Another study evaluated the progression of subclinical atherosclerosis in 177 asymptomatic postmenopausal women using no hormone replacement therapy (HRT), combined therapy, and estrogen alone in an observational study design. Calcium progression was 14.6 ± 21% in women taking any hormone therapy ( n = 97), whereas calcium progression rates in nonusers ( n = 80) was higher at 22.3 ± 32%. Relative to the nonuser group, HRT treatment inhibited the progression of atherosclerosis by 35% ( P = 0.01). Of the women on HRT ( n = 97) on estrogen replacement only ( n = 62), the annual increase in calcium scores was 63% lower (9 ± 22%) compared to those on estrogen plus progestin, rates similar to the nonuser group. These findings were independent of age, CV risk factors, statin use, or baseline CACS. The results of this observational CT study align with the Women Health Initiative, demonstrating that combined estrogen plus progestin imparts a significant increase in CV risk in asymptomatic women.
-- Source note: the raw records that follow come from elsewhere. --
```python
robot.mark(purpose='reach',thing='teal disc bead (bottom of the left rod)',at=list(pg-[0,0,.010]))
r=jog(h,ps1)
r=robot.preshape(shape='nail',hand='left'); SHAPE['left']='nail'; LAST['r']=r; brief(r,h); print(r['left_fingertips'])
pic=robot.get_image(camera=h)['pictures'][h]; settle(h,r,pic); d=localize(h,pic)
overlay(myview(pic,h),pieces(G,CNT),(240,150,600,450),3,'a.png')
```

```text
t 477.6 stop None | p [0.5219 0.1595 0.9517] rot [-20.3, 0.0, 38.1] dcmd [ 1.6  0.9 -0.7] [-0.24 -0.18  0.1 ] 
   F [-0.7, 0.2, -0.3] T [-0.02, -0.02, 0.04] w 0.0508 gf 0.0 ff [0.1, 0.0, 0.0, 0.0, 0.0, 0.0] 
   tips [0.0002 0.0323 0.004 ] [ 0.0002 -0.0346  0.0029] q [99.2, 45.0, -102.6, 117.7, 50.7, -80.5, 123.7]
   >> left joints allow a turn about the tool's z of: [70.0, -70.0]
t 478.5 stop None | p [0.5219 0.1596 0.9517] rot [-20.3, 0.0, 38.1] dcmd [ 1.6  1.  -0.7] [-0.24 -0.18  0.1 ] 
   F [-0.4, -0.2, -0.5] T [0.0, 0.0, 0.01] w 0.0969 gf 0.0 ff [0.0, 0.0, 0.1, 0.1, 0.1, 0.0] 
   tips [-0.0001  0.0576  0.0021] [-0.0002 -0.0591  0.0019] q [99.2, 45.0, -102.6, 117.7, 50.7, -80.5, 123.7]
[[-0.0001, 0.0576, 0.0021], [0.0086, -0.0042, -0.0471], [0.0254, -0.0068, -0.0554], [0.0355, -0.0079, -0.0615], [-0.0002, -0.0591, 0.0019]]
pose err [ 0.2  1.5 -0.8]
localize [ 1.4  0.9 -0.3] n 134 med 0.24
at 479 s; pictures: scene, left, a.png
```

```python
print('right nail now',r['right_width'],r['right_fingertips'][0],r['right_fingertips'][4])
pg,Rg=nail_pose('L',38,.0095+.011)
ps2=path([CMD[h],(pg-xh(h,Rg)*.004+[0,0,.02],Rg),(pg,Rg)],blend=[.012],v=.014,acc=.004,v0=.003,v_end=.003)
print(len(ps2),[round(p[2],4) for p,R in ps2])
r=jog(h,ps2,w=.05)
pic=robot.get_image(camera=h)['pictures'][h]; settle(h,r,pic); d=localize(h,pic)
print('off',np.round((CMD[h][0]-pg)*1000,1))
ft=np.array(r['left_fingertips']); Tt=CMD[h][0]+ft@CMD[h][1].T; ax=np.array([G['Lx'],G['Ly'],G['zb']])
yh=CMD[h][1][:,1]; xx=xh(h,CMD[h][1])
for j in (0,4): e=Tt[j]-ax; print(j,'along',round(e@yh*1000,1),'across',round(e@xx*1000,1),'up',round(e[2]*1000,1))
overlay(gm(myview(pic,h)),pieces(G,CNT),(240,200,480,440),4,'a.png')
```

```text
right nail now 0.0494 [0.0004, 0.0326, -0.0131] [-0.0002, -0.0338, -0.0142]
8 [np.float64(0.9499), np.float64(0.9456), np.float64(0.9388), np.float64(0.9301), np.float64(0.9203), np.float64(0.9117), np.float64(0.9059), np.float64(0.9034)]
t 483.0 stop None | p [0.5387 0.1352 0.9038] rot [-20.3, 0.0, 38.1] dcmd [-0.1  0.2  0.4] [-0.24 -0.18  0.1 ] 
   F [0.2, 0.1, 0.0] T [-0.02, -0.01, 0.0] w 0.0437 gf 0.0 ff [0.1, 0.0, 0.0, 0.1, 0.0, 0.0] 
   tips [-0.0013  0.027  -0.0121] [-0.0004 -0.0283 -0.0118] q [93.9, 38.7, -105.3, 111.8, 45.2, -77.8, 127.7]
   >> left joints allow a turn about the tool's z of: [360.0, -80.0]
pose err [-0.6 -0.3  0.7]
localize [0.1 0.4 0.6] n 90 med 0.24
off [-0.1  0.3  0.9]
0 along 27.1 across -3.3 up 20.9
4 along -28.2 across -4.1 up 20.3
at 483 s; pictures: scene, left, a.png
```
Based on these results, it is plausible that a baseline calcium scan assessment may hold clinical value in the prediction of future CV risk and guiding initiation of anti-lipid therapy (independent of serum lipid profile). Additional longitudinal studies addressing this issue need to be performed.



Coronary CT angiography


Coronary CT angiography (CCTA) is a noninvasive technique to image the coronary arteries, whereby the identification of not only coronary calcium but also coronary luminal stenosis afford valuable diagnostic and prognostic utility [ ]. Over the past decade, technological improvements in spatial resolution (225–750 μm) and temporal resolution (75–125 ms), allow visualization of the epicardial coronary arteries in a 1–5 s breath hold. Indices of diagnostic accuracy for stenosis detection exhibit a sensitivity of 95% and specificity of 83%, on a per-patient level [ ].


Despite these technological advances in CCTA, the risk of renal dysfunction (from iodinated contrast) and exposure to ionizing radiation exist. However, these radiation-related risks have been ameliorated with various technical innovations, including ECG-triggered roentgen output modulation, body-size-dependent tube voltage modification, prospective ECG-triggered scan protocols, shorter scan ranges, iterative reconstruction algorithms, and automatic exposure control [ , ]. These measures allow for routine cardiac CT at radiation doses of ~ 2–4 mSv, but may be reduced below 1 mSv in selected patients.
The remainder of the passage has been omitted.